Other genres don’t have this problem. Square Enix can continue re-releasing Final Fantasy VI from now until the end of time, and likely will. The company never has to answer to anyone, and is only limited by the typical constraints that factor into the development of any game, like the investment of time and money weighed against demand for the product.
The licensing dilemma, then, is really one unique to racing games and other types of sports titles. And it single-handedly squashes any chances the best examples of the genre have to be remastered or remade, and cultivate a legacy with a new generation of fans. To a certain extent, it could even be argued that the lack of opportunities to cash in on racing IPs after initial release discourages big name developers and publishers from investing in them today. From a business standpoint, no longevity is a tough sell.
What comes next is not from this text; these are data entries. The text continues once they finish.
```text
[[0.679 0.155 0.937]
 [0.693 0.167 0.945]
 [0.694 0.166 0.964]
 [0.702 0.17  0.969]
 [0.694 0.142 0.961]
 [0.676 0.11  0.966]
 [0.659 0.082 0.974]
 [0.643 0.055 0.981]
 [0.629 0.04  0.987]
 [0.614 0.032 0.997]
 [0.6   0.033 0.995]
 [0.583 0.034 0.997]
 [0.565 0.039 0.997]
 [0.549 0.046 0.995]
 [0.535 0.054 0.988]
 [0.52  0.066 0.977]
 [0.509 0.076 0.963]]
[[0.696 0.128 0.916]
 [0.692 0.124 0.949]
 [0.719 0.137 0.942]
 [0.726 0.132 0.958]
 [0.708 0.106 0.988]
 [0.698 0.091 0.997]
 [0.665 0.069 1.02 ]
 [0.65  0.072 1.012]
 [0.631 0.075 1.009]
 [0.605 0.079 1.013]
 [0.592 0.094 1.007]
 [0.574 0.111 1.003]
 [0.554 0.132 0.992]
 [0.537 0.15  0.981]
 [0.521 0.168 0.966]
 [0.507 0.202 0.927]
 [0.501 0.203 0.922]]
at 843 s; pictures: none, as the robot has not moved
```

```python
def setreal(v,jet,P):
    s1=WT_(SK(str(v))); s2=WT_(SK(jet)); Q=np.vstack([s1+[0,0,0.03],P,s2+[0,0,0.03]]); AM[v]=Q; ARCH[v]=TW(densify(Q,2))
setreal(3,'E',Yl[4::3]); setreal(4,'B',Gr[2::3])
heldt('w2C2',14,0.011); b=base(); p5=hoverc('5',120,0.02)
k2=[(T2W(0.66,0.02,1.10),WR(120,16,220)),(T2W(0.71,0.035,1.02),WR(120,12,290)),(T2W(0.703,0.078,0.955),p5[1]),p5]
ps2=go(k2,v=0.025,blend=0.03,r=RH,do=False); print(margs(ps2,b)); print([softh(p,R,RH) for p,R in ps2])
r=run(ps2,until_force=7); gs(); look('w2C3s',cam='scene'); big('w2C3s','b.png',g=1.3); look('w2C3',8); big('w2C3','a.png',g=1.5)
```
As a result, dead racing games tend to stay dead. Normally, GT2 would be just another victim of those circumstances — if it didn’t have an unlikely savior.
Rest assured, I don’t expect anyone to hunt down a copy of Bleem and a Dreamcast upon finishing this article. For one, it’s quite an expensive undertaking; and let’s be honest, you and I both know there are other, far easier ways to enhance and enjoy GT2.
That said, Bleem legitimately gave the game a second life, and anyone who has ever attempted to go back and play their favorite 32-bit titles many years later can understand the value of that. Booting GT1 or GT2 on their original hardware is half a rose-tinted trip down memory lane, half an exercise in frustration as you struggle to make out corners 300 feet ahead. Bleem not only offered a practical solution to that problem, but made the entire experience much more pleasant.
What’s more, it was a veritable technological tour de force — or, at least Sony seemed to think so, as it hired Linden several years after the startup shuttered its doors. Appropriately enough, Sony Computer Entertainment America brought Linden aboard to work on emulating previous PlayStation systems on PS3, according to numerous reports at the time.
Today, Bleem is remembered as a cautionary tale, if it is remembered at all. But to reduce it to that discredits the achievements of a handful of ambitious developers, who showed the world what was possible through high-level emulation, and that no game — not even an esoteric sim racer — is ever truly dead.